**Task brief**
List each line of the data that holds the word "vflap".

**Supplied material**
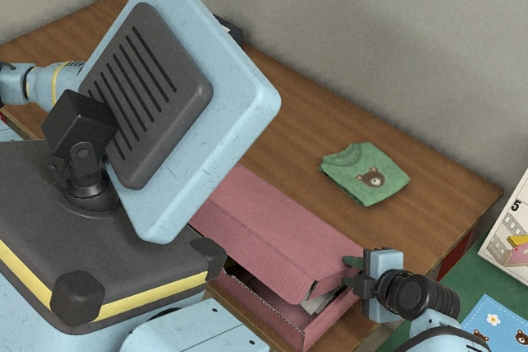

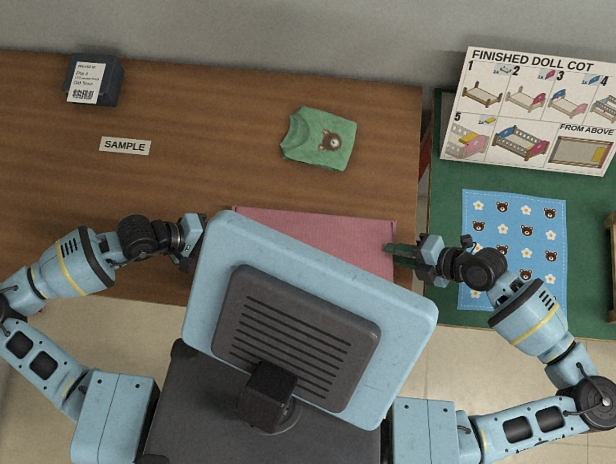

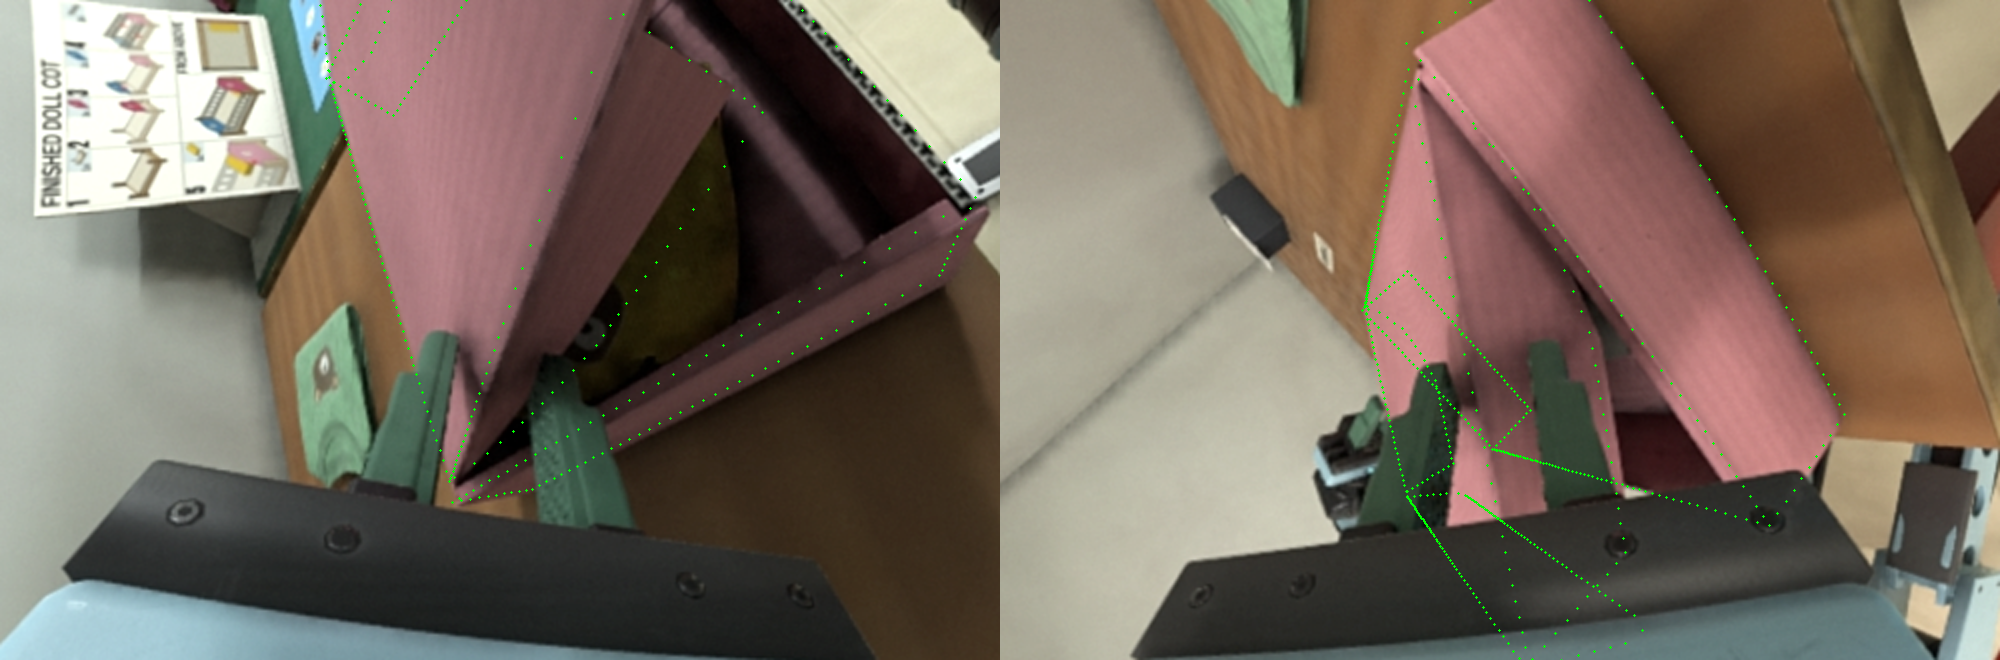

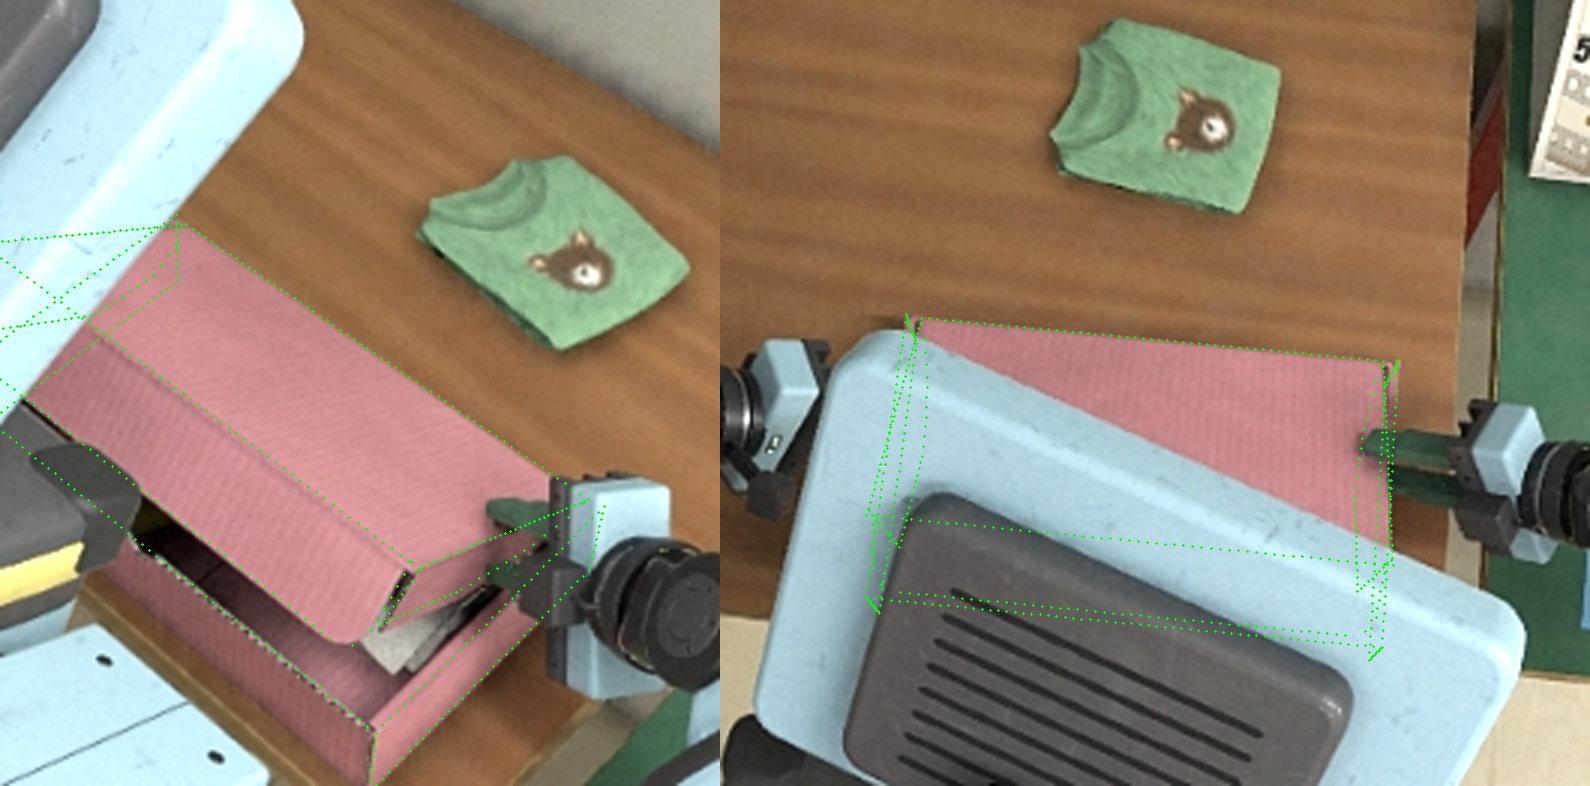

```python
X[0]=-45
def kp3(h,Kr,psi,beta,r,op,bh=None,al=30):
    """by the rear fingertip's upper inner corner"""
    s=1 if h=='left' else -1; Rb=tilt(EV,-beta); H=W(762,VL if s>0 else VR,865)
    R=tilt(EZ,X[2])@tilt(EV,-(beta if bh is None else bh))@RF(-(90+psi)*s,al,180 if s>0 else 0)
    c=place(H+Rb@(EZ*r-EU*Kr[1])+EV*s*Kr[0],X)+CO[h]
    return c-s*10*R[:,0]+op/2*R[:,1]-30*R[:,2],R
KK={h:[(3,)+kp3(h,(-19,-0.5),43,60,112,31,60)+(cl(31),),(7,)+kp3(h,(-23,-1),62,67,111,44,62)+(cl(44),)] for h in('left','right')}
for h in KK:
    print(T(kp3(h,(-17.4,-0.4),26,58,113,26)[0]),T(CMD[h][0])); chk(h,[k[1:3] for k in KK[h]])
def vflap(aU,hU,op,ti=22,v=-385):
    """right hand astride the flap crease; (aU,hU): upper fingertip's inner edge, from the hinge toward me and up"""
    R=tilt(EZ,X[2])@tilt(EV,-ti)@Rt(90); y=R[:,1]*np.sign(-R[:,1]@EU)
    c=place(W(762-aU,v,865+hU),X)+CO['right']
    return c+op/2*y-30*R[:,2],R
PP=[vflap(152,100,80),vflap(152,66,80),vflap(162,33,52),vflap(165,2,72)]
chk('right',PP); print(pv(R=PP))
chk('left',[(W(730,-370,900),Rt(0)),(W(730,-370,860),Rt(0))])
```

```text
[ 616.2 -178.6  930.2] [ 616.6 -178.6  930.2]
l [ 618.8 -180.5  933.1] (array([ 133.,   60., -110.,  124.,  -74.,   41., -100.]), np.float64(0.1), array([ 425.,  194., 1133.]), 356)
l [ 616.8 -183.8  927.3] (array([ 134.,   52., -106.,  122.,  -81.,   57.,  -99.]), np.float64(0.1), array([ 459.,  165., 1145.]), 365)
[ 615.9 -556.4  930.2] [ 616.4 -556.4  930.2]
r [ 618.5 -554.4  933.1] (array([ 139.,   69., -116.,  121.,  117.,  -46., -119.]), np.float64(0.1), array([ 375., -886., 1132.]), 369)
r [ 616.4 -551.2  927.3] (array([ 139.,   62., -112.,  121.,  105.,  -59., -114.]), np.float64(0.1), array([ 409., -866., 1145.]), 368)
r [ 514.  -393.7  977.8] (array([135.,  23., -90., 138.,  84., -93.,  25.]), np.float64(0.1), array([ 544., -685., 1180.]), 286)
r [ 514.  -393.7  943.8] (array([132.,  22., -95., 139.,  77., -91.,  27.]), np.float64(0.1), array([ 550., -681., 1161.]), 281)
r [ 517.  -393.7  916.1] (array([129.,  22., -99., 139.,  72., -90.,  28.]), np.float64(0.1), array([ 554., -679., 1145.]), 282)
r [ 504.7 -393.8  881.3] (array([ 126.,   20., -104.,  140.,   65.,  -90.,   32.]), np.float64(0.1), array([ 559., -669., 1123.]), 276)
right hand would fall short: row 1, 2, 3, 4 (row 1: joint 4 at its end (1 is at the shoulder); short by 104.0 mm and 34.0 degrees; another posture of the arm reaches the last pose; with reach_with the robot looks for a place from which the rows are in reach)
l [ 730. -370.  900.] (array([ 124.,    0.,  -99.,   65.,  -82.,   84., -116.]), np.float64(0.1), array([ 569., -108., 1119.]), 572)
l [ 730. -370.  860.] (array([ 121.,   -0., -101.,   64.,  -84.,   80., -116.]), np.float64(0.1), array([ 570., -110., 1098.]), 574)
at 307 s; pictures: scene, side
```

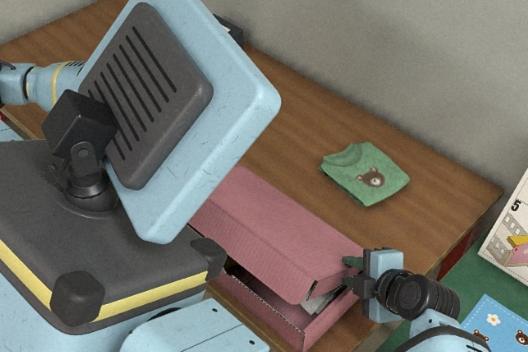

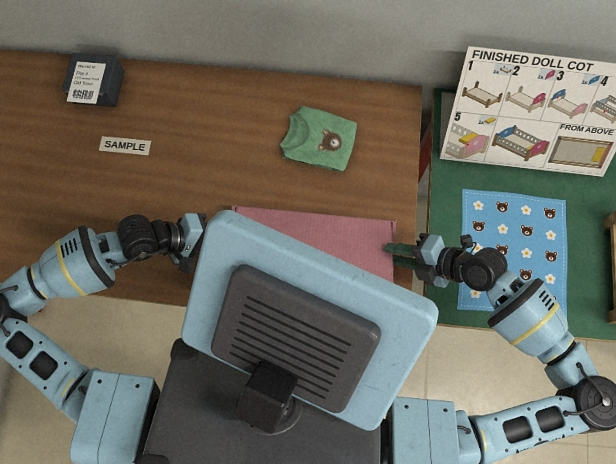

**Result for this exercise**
def vflap(aU,hU,op,ti=22,v=-385):
PP=[vflap(152,100,80),vflap(152,66,80),vflap(162,33,52),vflap(165,2,72)]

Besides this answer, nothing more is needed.